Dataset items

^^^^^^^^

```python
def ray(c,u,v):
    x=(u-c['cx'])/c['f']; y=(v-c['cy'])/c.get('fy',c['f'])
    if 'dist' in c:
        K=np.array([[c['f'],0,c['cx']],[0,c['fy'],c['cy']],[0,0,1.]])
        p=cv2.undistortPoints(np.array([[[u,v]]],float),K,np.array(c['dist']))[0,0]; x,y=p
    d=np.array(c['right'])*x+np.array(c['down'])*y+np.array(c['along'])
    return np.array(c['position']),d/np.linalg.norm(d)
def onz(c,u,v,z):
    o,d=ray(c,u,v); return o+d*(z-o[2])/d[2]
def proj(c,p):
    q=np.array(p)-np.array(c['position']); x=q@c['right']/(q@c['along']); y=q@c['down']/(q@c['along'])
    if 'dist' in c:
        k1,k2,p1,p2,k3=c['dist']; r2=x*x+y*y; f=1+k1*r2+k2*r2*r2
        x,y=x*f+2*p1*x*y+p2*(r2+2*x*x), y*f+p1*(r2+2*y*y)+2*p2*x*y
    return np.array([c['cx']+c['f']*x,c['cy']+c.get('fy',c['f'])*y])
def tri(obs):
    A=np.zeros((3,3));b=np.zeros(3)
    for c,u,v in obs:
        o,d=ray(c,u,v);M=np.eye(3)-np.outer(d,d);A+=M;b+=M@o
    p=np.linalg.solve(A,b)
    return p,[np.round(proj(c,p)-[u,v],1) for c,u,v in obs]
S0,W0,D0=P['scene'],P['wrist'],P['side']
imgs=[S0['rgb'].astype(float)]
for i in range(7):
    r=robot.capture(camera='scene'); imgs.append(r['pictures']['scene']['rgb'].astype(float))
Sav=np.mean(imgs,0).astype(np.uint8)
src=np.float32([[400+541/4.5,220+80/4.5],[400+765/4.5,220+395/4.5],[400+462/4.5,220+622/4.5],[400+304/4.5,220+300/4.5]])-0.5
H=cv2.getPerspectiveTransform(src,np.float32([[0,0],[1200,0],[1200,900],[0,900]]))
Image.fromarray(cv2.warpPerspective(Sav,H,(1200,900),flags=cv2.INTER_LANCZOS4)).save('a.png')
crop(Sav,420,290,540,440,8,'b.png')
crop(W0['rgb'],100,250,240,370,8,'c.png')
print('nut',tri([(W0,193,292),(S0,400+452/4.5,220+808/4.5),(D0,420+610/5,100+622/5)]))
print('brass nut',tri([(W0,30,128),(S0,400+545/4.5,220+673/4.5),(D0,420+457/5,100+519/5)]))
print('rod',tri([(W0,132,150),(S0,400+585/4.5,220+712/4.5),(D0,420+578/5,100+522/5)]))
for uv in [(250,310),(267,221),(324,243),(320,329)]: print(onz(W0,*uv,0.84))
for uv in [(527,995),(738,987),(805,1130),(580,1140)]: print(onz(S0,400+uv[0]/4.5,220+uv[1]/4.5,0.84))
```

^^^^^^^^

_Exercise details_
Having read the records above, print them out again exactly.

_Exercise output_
```python
def ray(c,u,v):
    x=(u-c['cx'])/c['f']; y=(v-c['cy'])/c.get('fy',c['f'])
    if 'dist' in c:
        K=np.array([[c['f'],0,c['cx']],[0,c['fy'],c['cy']],[0,0,1.]])
        p=cv2.undistortPoints(np.array([[[u,v]]],float),K,np.array(c['dist']))[0,0]; x,y=p
    d=np.array(c['right'])*x+np.array(c['down'])*y+np.array(c['along'])
    return np.array(c['position']),d/np.linalg.norm(d)
def onz(c,u,v,z):
    o,d=ray(c,u,v); return o+d*(z-o[2])/d[2]
def proj(c,p):
    q=np.array(p)-np.array(c['position']); x=q@c['right']/(q@c['along']); y=q@c['down']/(q@c['along'])
    if 'dist' in c:
        k1,k2,p1,p2,k3=c['dist']; r2=x*x+y*y; f=1+k1*r2+k2*r2*r2
        x,y=x*f+2*p1*x*y+p2*(r2+2*x*x), y*f+p1*(r2+2*y*y)+2*p2*x*y
    return np.array([c['cx']+c['f']*x,c['cy']+c.get('fy',c['f'])*y])
def tri(obs):
    A=np.zeros((3,3));b=np.zeros(3)
    for c,u,v in obs:
        o,d=ray(c,u,v);M=np.eye(3)-np.outer(d,d);A+=M;b+=M@o
    p=np.linalg.solve(A,b)
    return p,[np.round(proj(c,p)-[u,v],1) for c,u,v in obs]
S0,W0,D0=P['scene'],P['wrist'],P['side']
imgs=[S0['rgb'].astype(float)]
for i in range(7):
    r=robot.capture(camera='scene'); imgs.append(r['pictures']['scene']['rgb'].astype(float))
Sav=np.mean(imgs,0).astype(np.uint8)
src=np.float32([[400+541/4.5,220+80/4.5],[400+765/4.5,220+395/4.5],[400+462/4.5,220+622/4.5],[400+304/4.5,220+300/4.5]])-0.5
H=cv2.getPerspectiveTransform(src,np.float32([[0,0],[1200,0],[1200,900],[0,900]]))
Image.fromarray(cv2.warpPerspective(Sav,H,(1200,900),flags=cv2.INTER_LANCZOS4)).save('a.png')
crop(Sav,420,290,540,440,8,'b.png')
crop(W0['rgb'],100,250,240,370,8,'c.png')
print('nut',tri([(W0,193,292),(S0,400+452/4.5,220+808/4.5),(D0,420+610/5,100+622/5)]))
print('brass nut',tri([(W0,30,128),(S0,400+545/4.5,220+673/4.5),(D0,420+457/5,100+519/5)]))
print('rod',tri([(W0,132,150),(S0,400+585/4.5,220+712/4.5),(D0,420+578/5,100+522/5)]))
for uv in [(250,310),(267,221),(324,243),(320,329)]: print(onz(W0,*uv,0.84))
for uv in [(527,995),(738,987),(805,1130),(580,1140)]: print(onz(S0,400+uv[0]/4.5,220+uv[1]/4.5,0.84))
```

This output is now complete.